Os solitários de hoje são majoritariamente os idosos, órfãos de filhos vivos, esquecidos pela família. Não raro, os descendentes e familiares moram longe, acarretando dificuldade financeira e de deslocamento para visitá-los. Ou, porque atrapalham a ânsia de lazer e consumo que predomina na nas gerações atuais. Quem vai querer um velho incomodando um fim de semana de festas, comemorações e programas? E o idoso fica em casa, geralmente pequena e sem muitos recursos. Onde estão os amigos do ancião? Muitos, doentes; vários já partiram. E os recursos para passeios e diversão? As aposentadorias são parcas, mal dão para comprar comida e remédios. Os filhos ajudam? Provavelmente. Nem sempre com o suficiente. Há outras prioridades, como levar as crianças a Disney, esquiar na Europa, divertir-se em casas de campo ou de praia, bem como frequentar restaurantes badalados. E assim, o final de muitos idosos é marcado de Alzheimer, confinamento em algum asilo, tristeza com a presença domiciliar de um cuidador impaciente ou improvisado.

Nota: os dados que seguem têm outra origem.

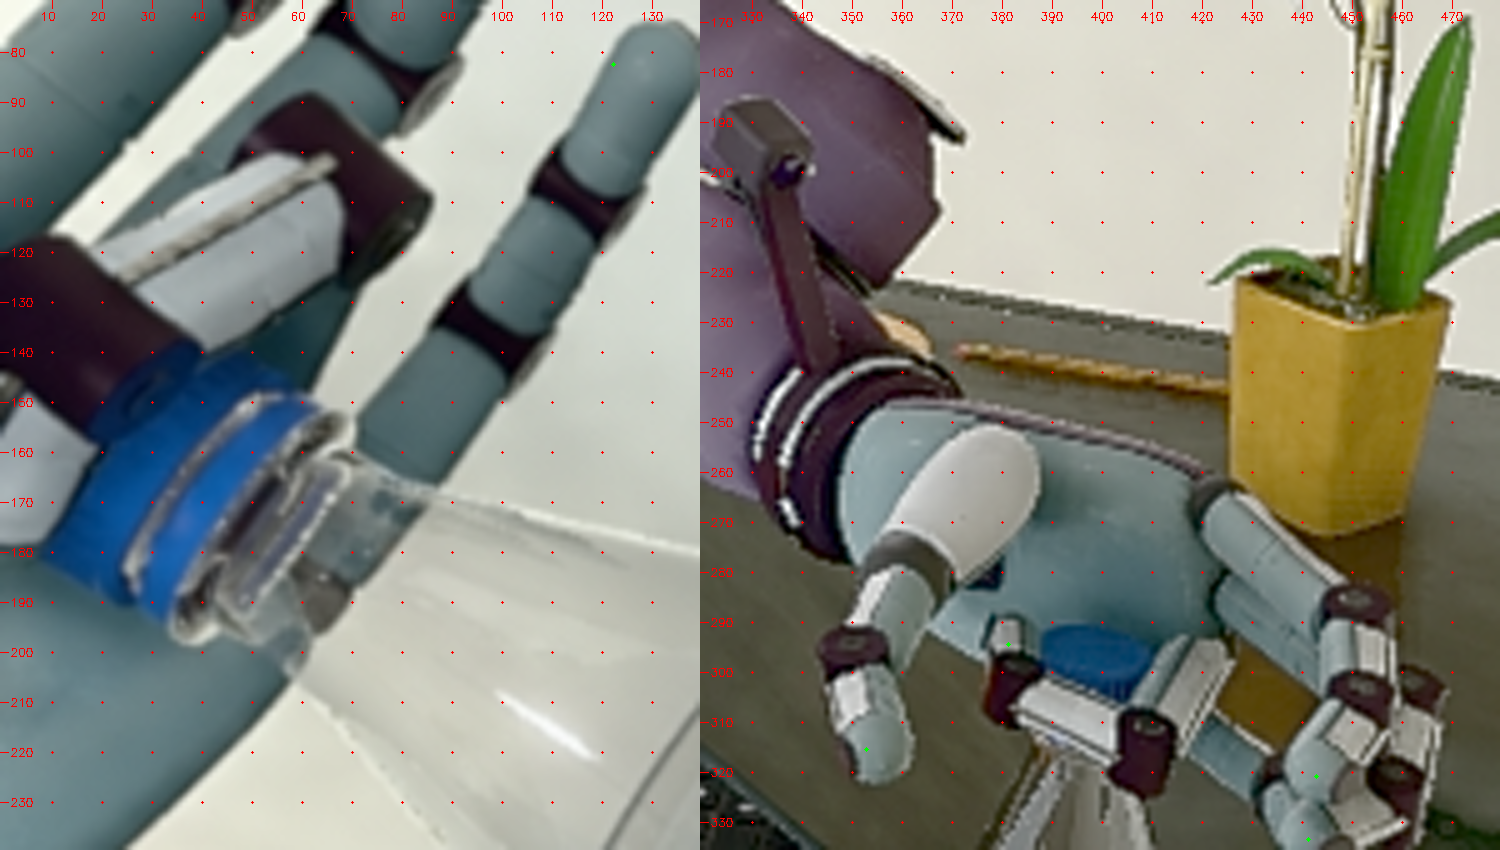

A solidão cresce com a diminuição das energias, o desaparecimento dos círculos de amizade. Em muitas cidades brasileiras há ainda o agravante da violência e insegurança, impedindo o hábito de um contato assíduo. Os vizinhos cuidam cada um de sua casa, vida, família etc. Alguns solitários se apegam a animais. Alfredo tinha um louro e um bichano que estimava. Quando morre o companheiro de bico ou quatro patas, a dor é equivalente à perda de um parente. O idoso sente-se descartado por uma sociedade, que não previu um lugar para ele, por uma família que progressivamente o abandona e esquece. É necessário tornar-se mais humano, aprendendo a povoar a vida do semelhante. Cristo prometeu aos apóstolos: “Não vos deixarei sozinhos” (Jo 14, 15). E acrescentou: “Estarei convosco todos os dias” (Mt 28, 20). O cristianismo é comunhão, pois é trinitário. Solitários não, e sim solidários somos chamados a ser! Isso implica em estar atento ao outro, à sua tristeza e dor, a seus anseios e alegrias. Na solidão, o ser humano mergulha dentro de si mesmo numa autodefesa contra o isolamento a seu redor. Toma consciência de sua pouca importância no mundo externo. Mas, Deus assegura-nos sua permanência a nosso lado: “Não temas, porque eu estou contigo” (Is 41,10).